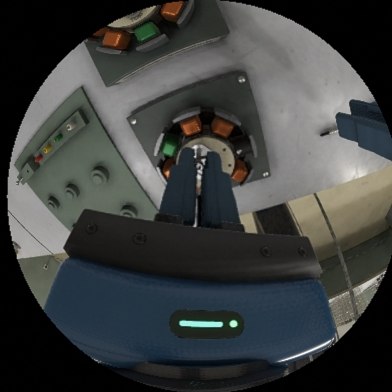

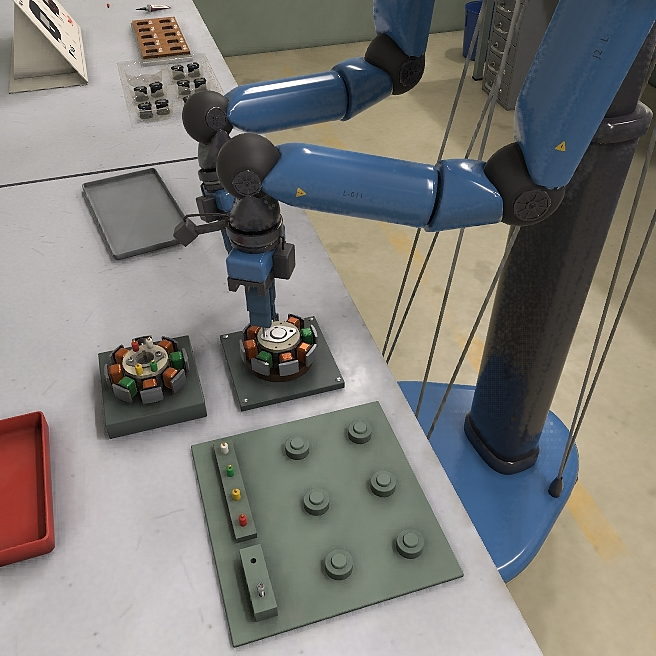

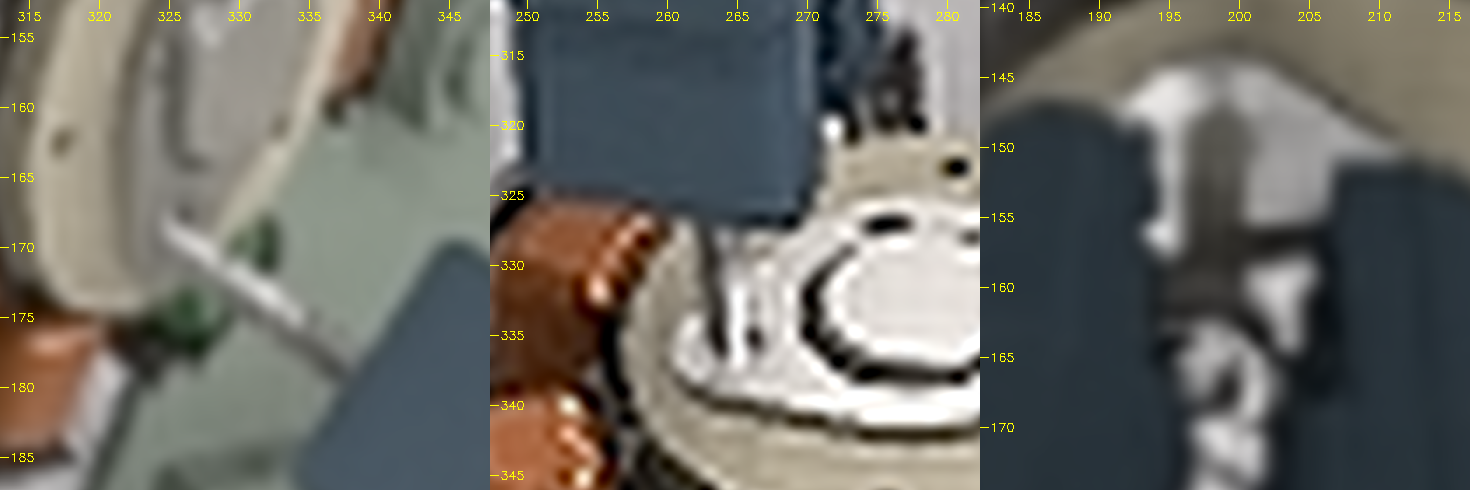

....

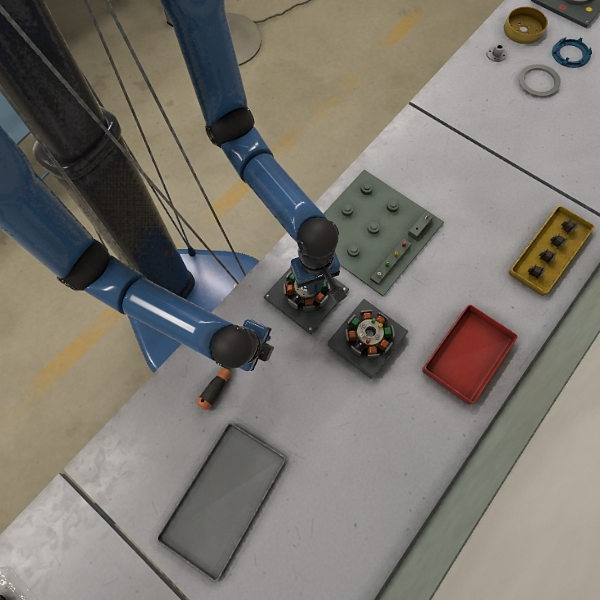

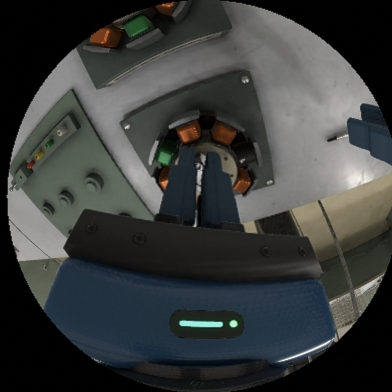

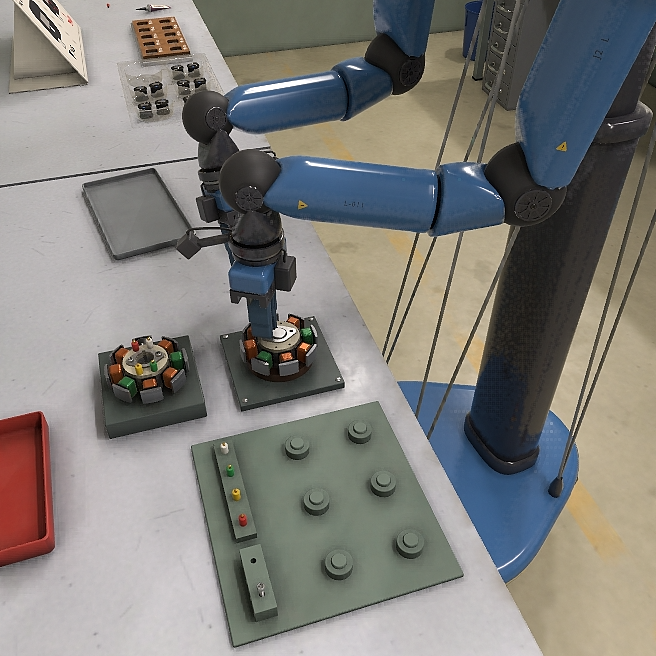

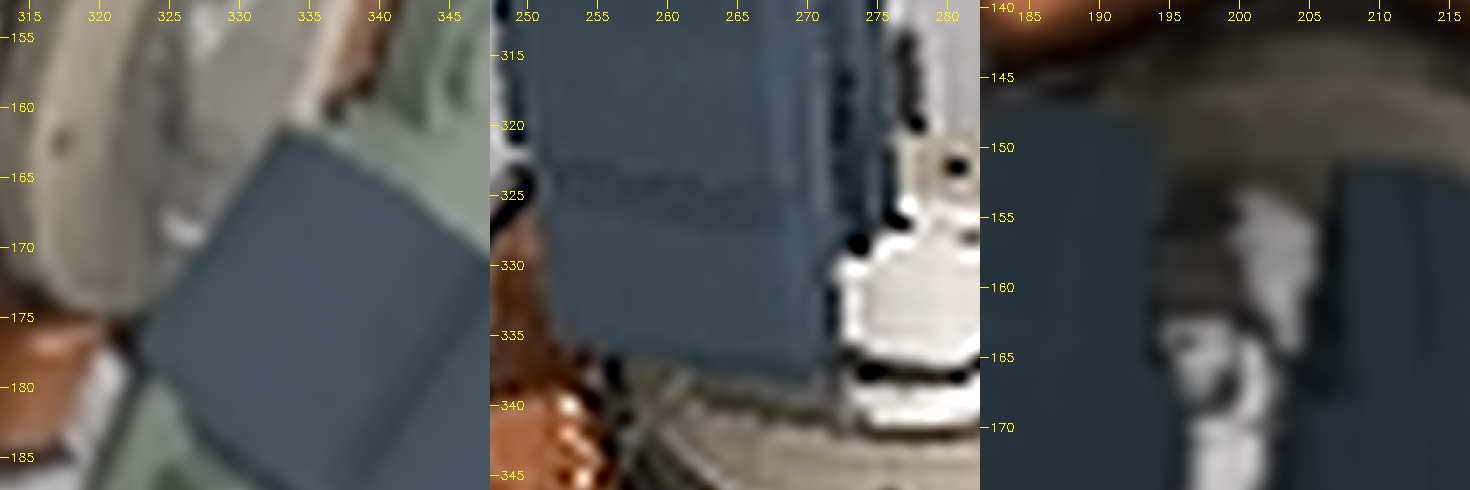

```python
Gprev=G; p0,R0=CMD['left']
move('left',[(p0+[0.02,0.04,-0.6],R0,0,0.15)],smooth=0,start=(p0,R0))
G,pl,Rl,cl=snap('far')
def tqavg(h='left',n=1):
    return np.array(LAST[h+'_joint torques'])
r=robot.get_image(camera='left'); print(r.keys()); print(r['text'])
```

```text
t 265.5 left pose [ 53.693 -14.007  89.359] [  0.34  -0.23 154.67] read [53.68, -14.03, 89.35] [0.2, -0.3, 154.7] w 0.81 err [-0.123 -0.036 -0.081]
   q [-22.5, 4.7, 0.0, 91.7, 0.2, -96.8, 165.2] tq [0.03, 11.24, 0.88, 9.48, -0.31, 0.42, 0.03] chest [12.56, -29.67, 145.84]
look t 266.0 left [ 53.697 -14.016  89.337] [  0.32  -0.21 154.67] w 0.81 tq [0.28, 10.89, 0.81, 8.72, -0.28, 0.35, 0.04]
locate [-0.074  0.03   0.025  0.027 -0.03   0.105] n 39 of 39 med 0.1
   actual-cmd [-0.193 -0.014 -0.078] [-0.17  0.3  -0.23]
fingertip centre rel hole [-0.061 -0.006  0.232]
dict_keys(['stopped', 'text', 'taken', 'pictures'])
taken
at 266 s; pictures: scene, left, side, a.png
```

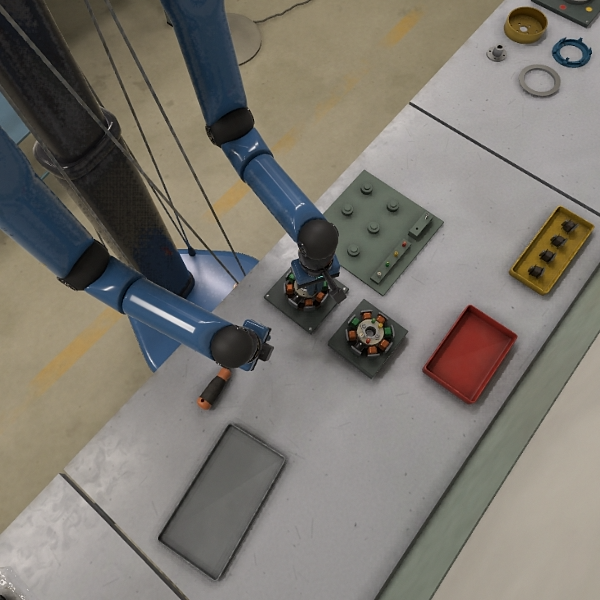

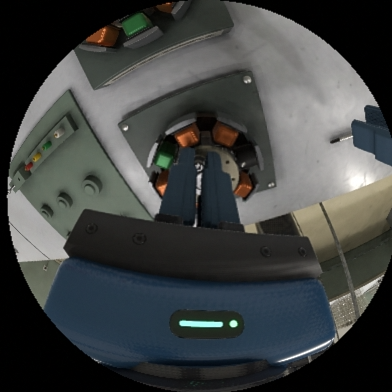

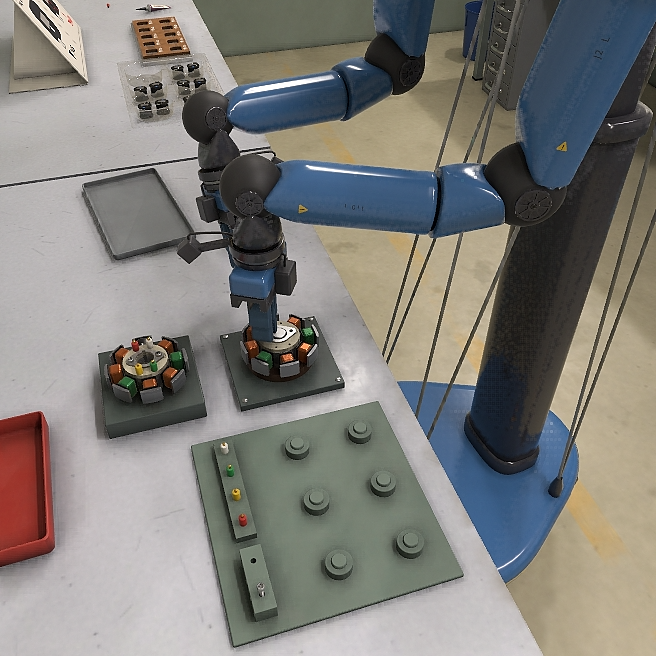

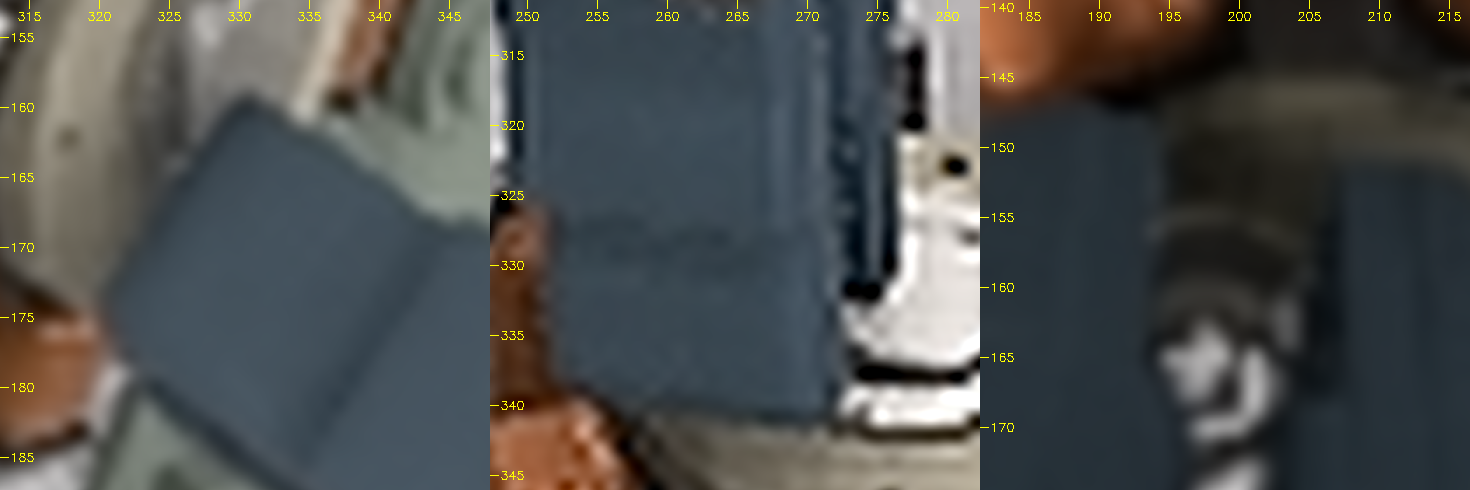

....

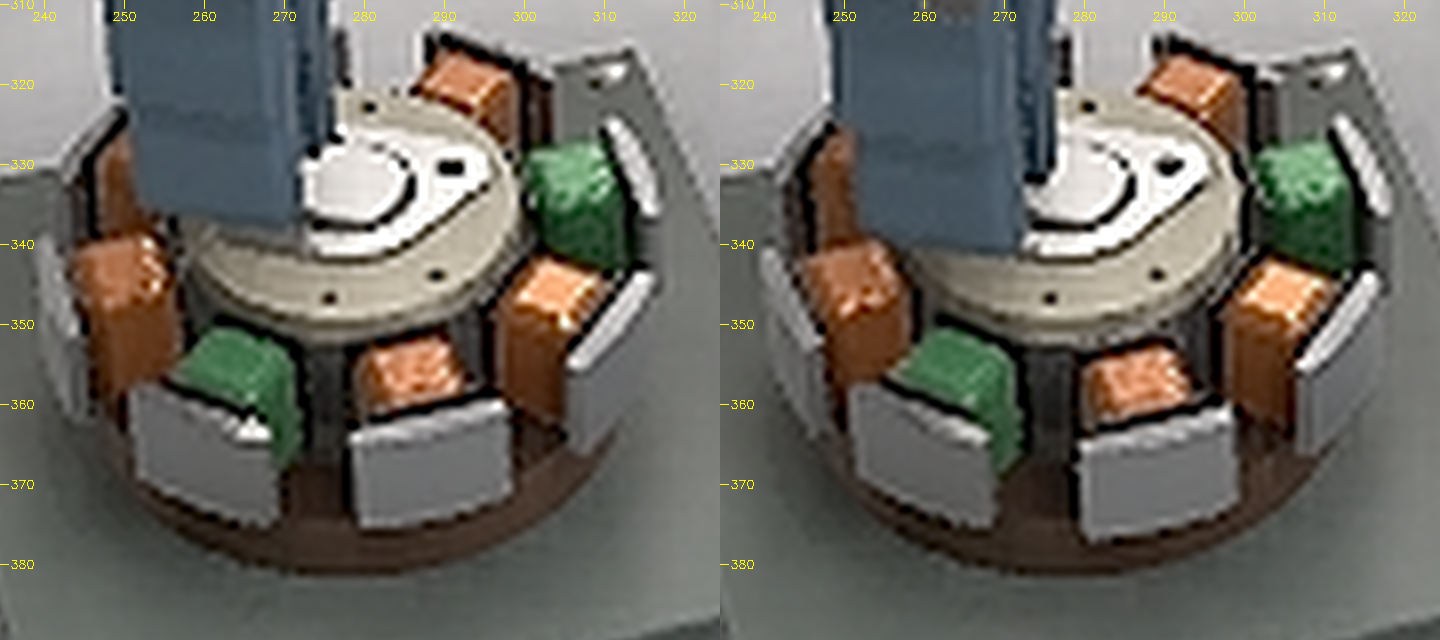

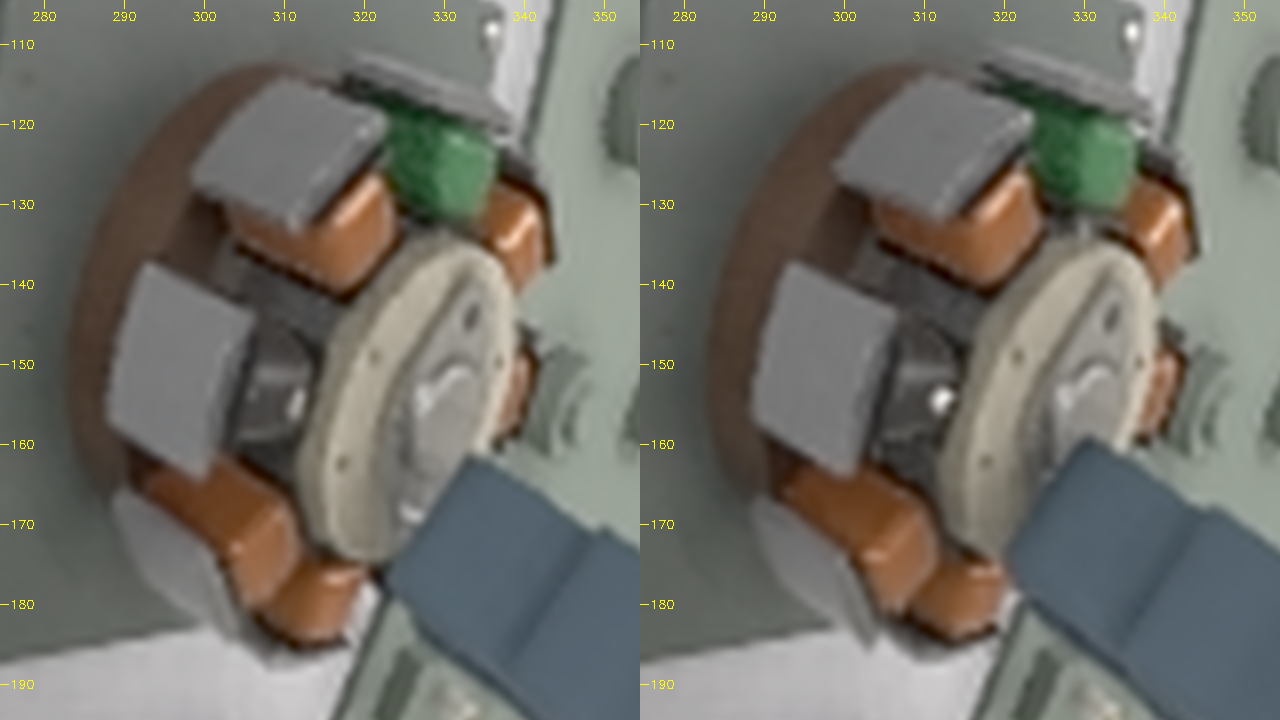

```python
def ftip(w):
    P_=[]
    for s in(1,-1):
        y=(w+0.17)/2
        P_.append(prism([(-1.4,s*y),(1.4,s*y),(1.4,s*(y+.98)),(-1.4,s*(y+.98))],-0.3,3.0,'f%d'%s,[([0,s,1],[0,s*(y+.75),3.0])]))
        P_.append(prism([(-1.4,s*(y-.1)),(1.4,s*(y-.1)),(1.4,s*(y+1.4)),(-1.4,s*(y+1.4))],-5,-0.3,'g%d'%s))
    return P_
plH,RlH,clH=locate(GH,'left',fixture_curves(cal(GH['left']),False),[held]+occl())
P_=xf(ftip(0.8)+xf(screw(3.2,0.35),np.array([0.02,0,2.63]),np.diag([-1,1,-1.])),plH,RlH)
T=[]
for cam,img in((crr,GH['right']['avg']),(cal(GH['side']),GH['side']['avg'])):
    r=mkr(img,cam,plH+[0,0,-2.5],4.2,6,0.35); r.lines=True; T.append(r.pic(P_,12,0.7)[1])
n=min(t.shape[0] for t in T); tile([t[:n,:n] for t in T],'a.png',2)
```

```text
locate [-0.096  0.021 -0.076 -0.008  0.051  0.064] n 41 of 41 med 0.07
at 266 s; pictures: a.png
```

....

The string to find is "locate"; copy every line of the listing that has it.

locate [-0.074  0.03   0.025  0.027 -0.03   0.105] n 39 of 39 med 0.1
plH,RlH,clH=locate(GH,'left',fixture_curves(cal(GH['left']),False),[held]+occl())
locate [-0.096  0.021 -0.076 -0.008  0.051  0.064] n 41 of 41 med 0.07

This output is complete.